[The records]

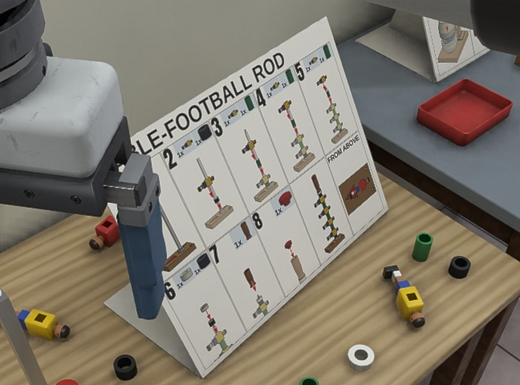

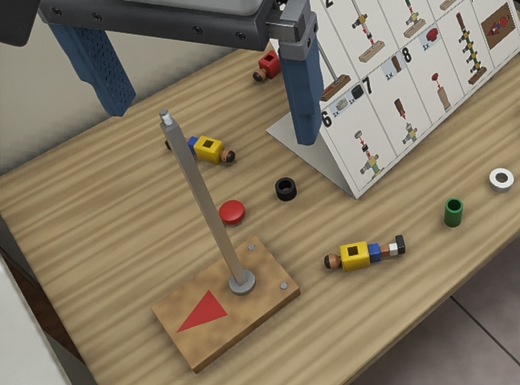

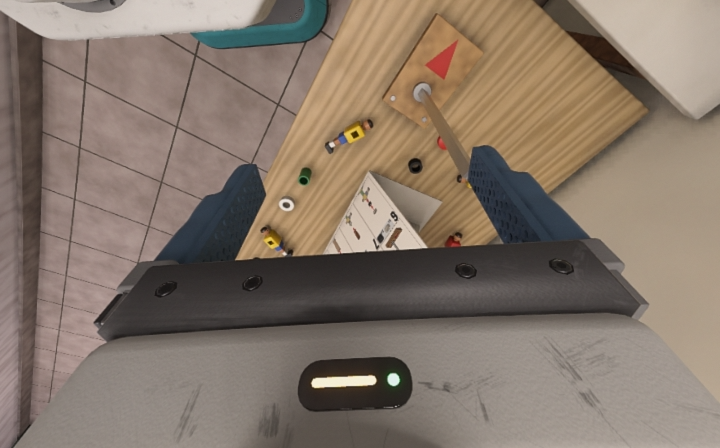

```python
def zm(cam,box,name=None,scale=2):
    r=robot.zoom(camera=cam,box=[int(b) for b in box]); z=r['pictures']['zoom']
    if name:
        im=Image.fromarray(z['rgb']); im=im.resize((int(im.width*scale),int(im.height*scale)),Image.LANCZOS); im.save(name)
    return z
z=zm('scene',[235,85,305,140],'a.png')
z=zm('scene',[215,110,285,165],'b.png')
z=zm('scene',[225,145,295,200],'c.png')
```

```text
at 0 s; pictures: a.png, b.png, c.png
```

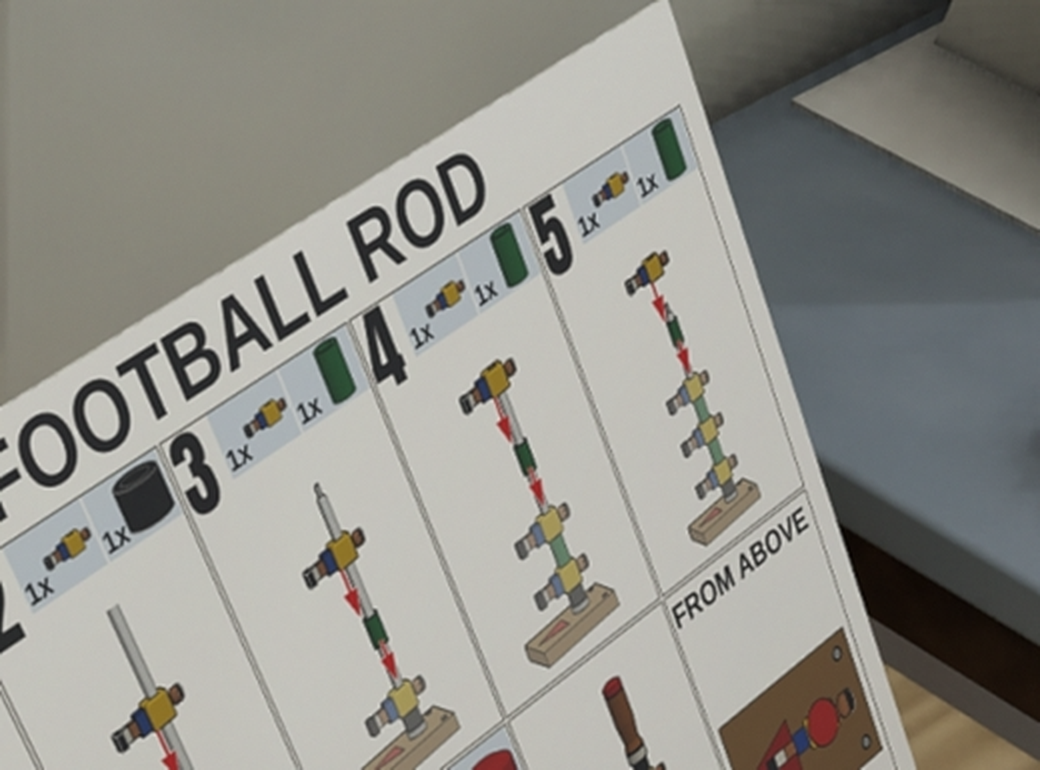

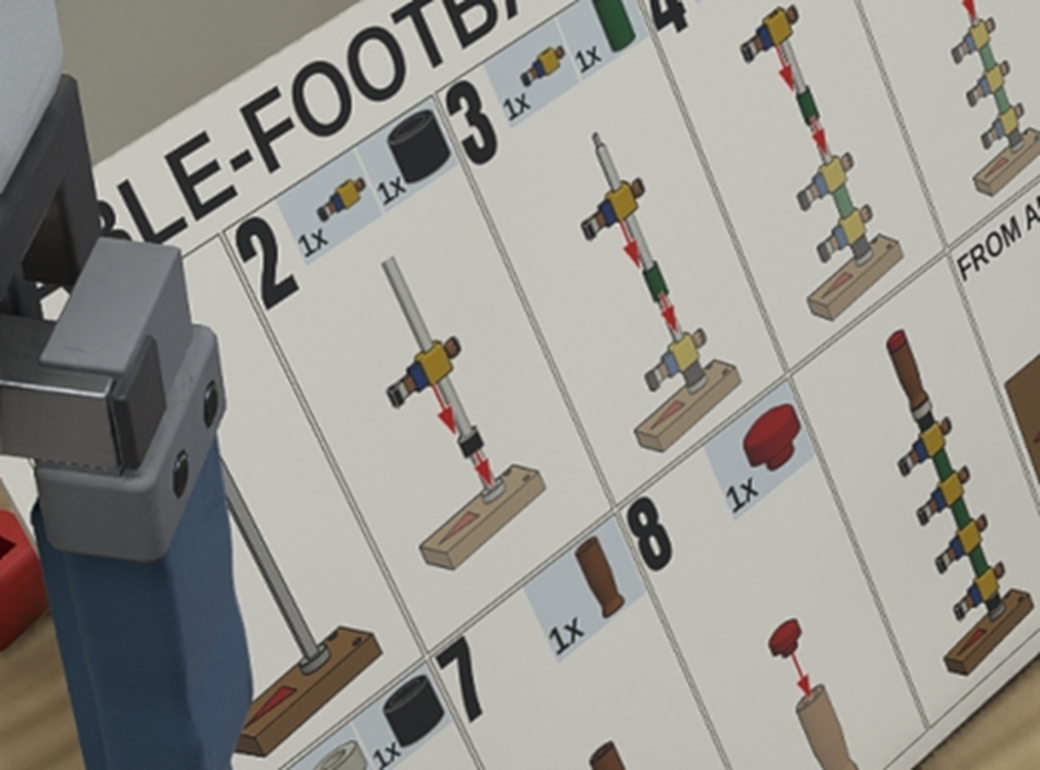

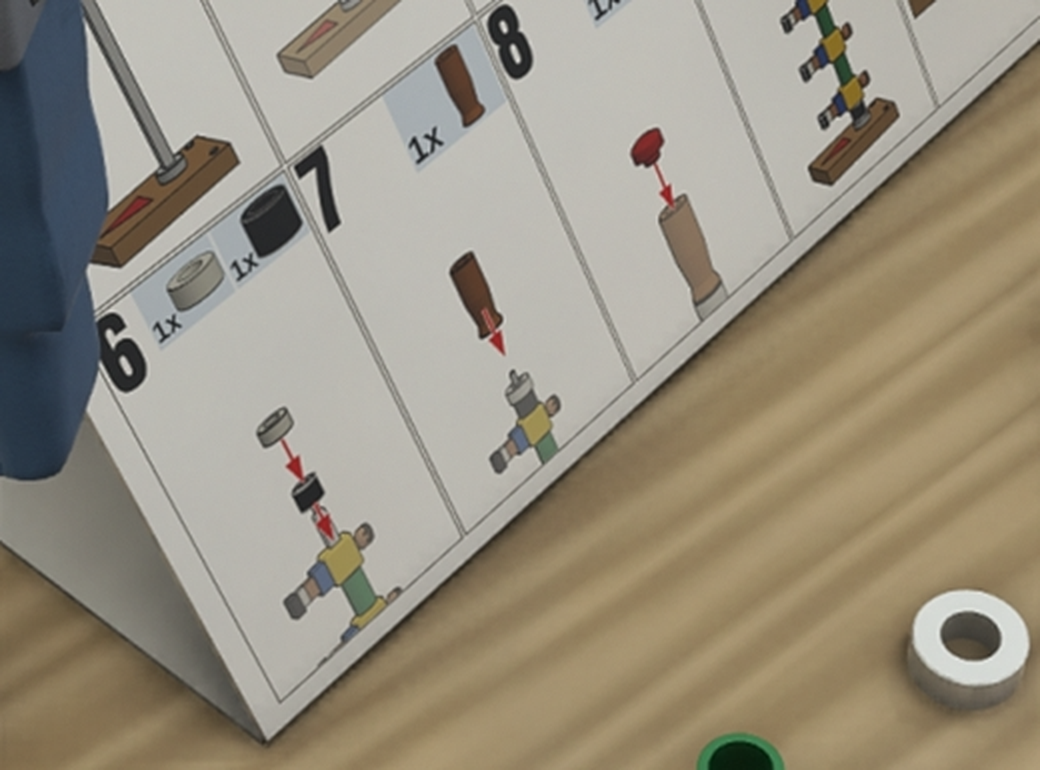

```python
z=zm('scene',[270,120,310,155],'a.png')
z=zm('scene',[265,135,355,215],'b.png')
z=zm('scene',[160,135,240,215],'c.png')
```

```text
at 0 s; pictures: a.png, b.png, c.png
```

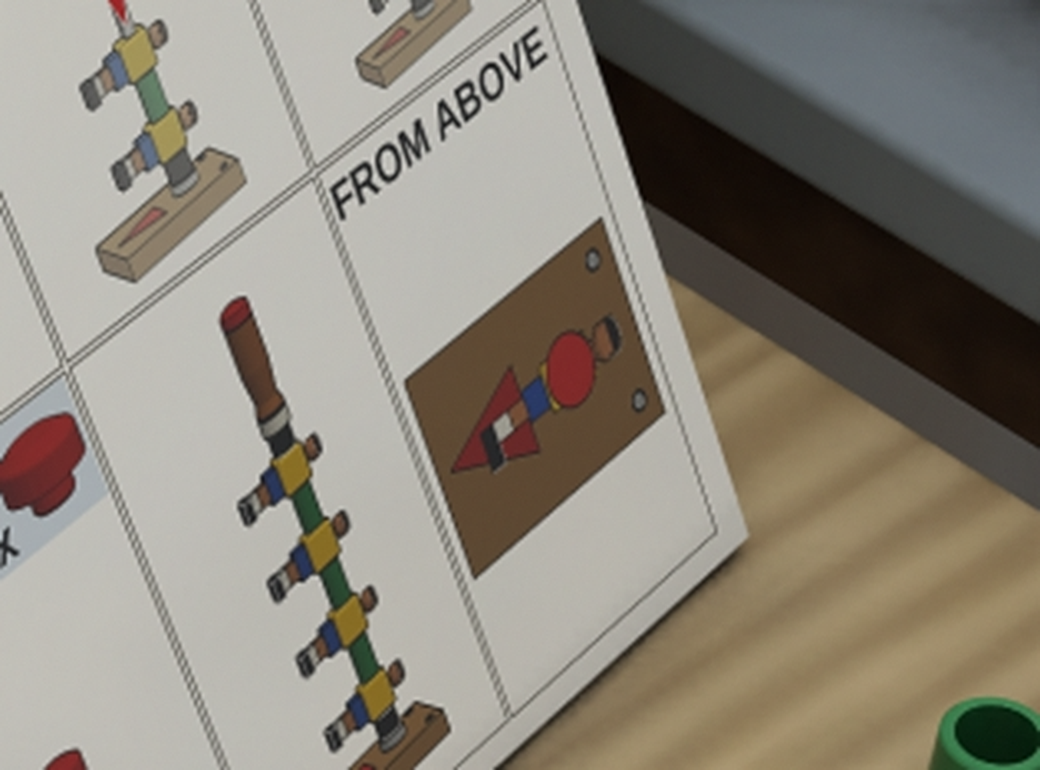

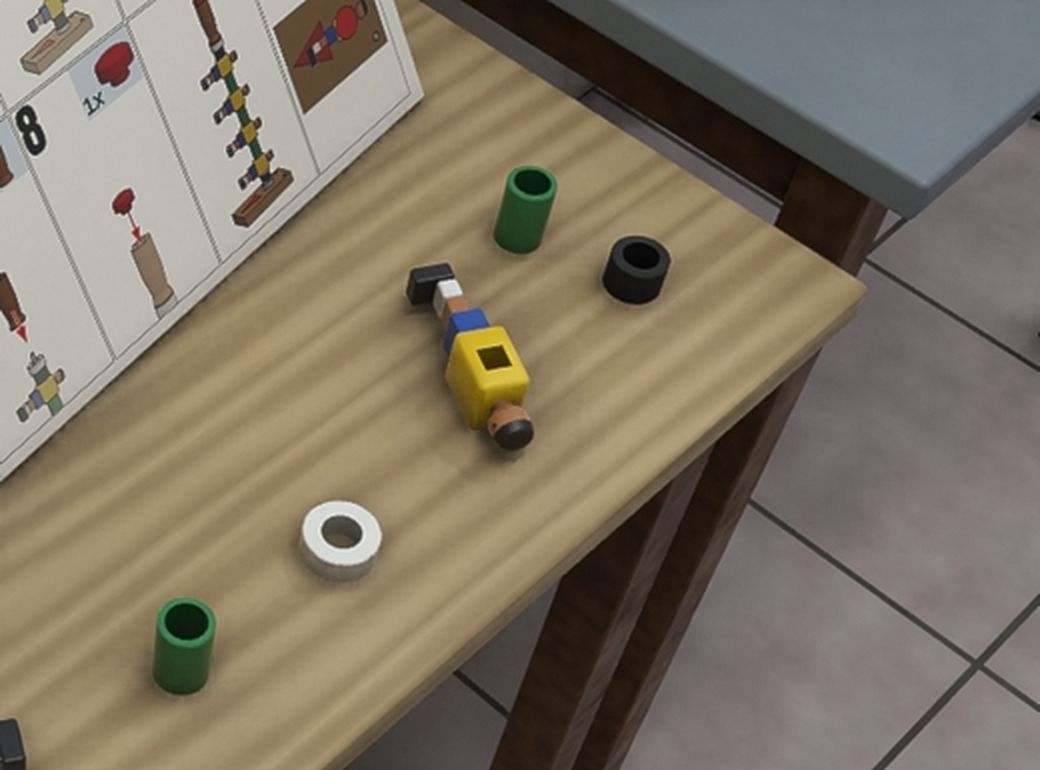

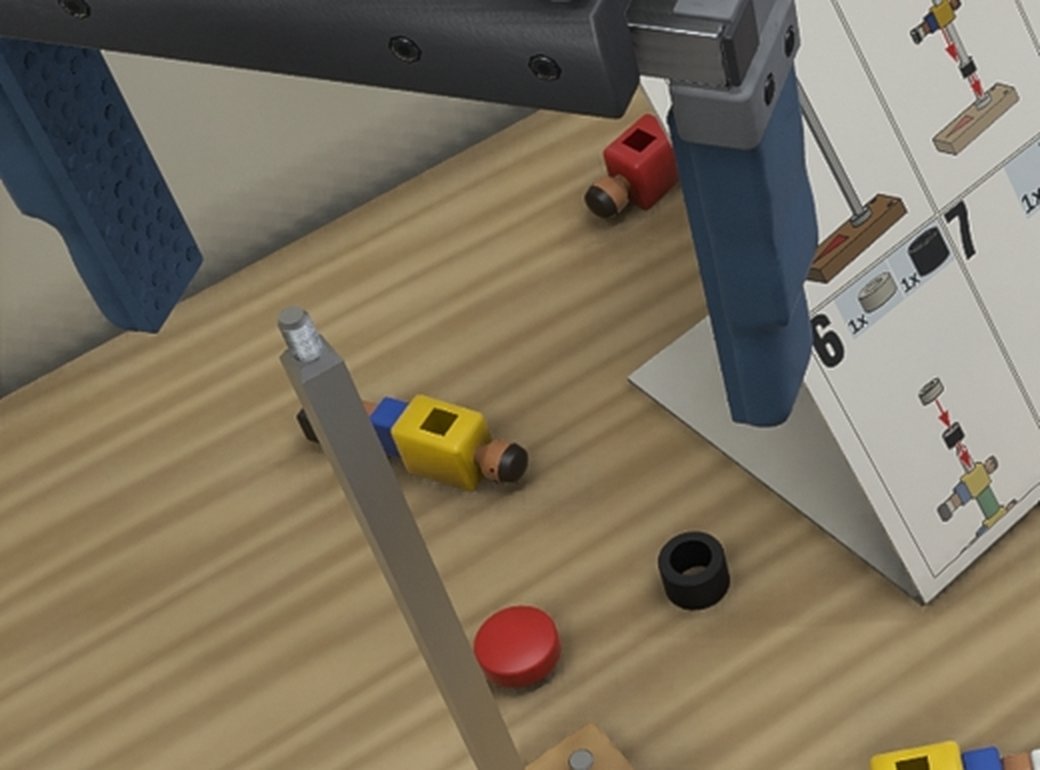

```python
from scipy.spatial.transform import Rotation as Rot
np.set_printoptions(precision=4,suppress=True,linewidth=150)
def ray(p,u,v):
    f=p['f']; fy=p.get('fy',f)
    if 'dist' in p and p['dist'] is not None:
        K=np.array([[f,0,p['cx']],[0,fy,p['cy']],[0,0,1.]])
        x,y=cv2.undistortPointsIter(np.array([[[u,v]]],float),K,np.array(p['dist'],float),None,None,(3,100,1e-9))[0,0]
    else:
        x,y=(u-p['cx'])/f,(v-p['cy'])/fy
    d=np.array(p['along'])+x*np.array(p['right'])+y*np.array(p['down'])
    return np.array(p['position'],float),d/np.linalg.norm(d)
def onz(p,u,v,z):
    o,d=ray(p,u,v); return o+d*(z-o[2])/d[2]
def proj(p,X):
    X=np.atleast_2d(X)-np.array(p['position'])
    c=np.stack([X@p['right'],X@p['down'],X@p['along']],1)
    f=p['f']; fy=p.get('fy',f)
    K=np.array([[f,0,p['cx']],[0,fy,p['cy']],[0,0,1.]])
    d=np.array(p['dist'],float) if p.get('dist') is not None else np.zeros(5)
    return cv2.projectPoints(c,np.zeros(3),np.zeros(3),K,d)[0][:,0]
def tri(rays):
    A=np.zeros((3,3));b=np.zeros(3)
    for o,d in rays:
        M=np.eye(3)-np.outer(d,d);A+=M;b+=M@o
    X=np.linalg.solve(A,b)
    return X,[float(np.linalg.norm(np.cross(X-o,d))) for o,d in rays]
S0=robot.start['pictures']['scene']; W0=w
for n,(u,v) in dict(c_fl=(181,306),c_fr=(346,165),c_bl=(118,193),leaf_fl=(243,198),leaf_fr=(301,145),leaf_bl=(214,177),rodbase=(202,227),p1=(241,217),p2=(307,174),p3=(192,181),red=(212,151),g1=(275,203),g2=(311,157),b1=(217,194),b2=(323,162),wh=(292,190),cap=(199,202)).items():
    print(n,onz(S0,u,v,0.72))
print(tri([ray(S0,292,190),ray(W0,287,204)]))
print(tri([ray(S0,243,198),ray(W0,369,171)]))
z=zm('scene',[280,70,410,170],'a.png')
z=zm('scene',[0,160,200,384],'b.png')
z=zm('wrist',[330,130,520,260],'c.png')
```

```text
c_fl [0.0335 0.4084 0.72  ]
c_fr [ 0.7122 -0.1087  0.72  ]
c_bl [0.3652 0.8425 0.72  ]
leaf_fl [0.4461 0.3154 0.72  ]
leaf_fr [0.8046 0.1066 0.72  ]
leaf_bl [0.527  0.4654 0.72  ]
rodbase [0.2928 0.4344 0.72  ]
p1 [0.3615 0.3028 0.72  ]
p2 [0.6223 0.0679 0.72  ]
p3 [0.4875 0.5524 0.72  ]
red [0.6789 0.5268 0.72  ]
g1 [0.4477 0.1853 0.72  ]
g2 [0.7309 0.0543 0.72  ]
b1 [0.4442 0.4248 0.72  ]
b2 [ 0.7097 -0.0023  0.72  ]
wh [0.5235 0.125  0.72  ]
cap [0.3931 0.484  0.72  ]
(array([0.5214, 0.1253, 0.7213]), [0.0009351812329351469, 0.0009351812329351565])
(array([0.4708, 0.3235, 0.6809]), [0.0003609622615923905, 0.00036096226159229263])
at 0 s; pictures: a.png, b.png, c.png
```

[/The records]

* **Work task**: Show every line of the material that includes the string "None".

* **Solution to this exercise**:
def zm(cam,box,name=None,scale=2):
    if 'dist' in p and p['dist'] is not None:
        x,y=cv2.undistortPointsIter(np.array([[[u,v]]],float),K,np.array(p['dist'],float),None,None,(3,100,1e-9))[0,0]
    d=np.array(p['dist'],float) if p.get('dist') is not None else np.zeros(5)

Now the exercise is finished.